Coffee with Stanley Hauerwas – it’s not something I ever expected to check off my bucket list, but there I was, and there he sat next to me discussing peace, nonviolence and radical discipleship. After about five minutes he asked ‘How do we engage and re-educate the church, socialized by the American story of autonomy, consumerism and power, to see the Gospel and Jesus’ revolutionary call to discipleship in a fresh perspective’?  I didn’t dare brave an audible answer, but I did think of my wife and kids and how we are attempting to raise little radicals by rooting our family’s story in the upside down narrative of God’s kingdom, not in the prevailing milieu of American cultural life. Let me explain.

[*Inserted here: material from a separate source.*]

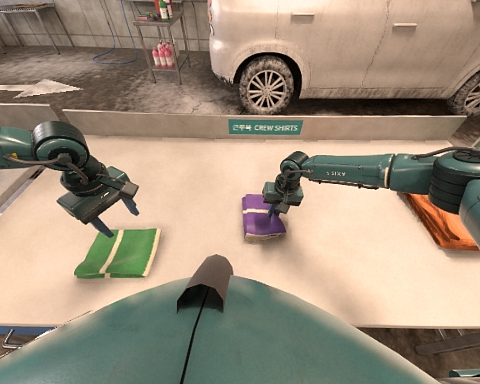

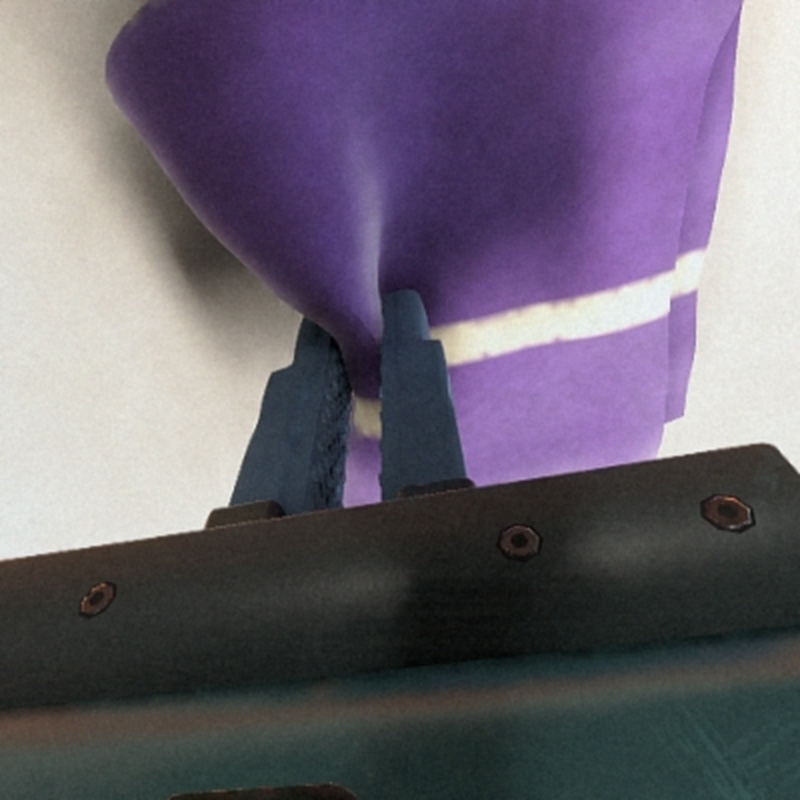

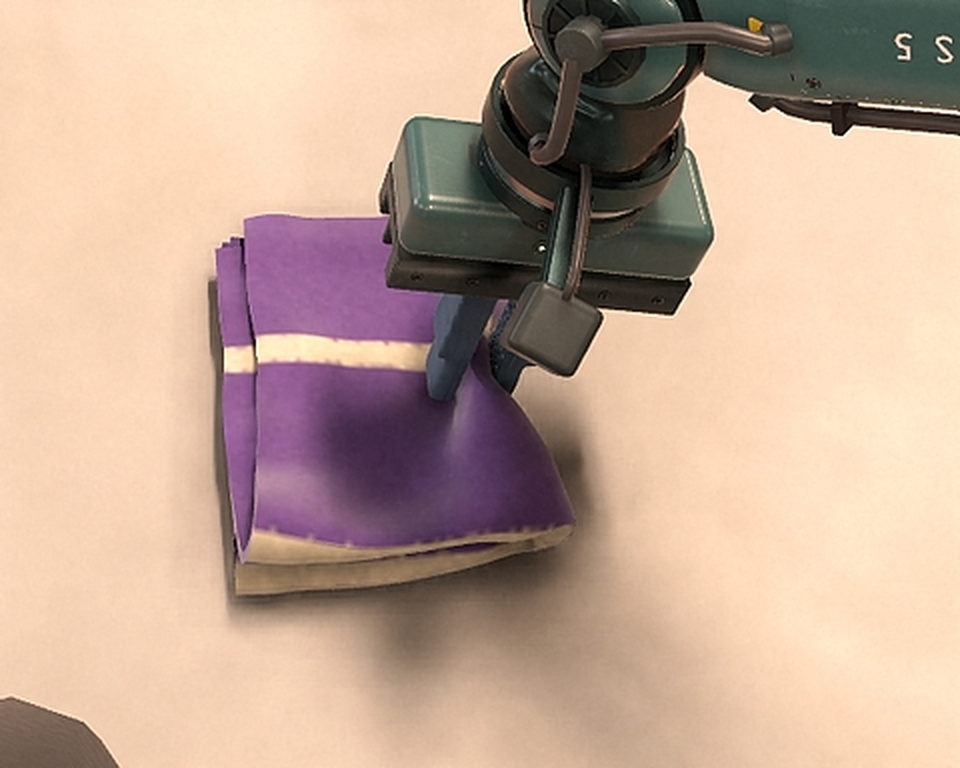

Last week, my wife Jennifer was reading Laura Ingalls Wilder’s Little House on the Prairie to our children. I was half-way listening and half-way wondering if it would ever stop snowing long enough so I could shovel the drive when I heard her telling about the building of the trans-continental railroad stretching far across the ‘great empty country’ of the American West. Suddenly I was very interested in the story, or at least the version of the story that Mrs. Wilder was telling.  “Whoa, stop there, we need to address that” I told her. For in fact, the West was never ‘empty country’ or virgin land saved by God for the white man.   Ethno-historians estimate that over 25 million natives lived in the pre-Columbian United States, but a couple centuries of displacement, disease and racial cleansing turned the West into a widowed land whose blood-drenched soil still cries out from under the hoof prints of western expansion.  Mrs. Wilder, though with her best intent I am sure, was telling her story from the perspective of the American empire, whose own version of events supports the worldview of the privileged at the expense of the subjugated.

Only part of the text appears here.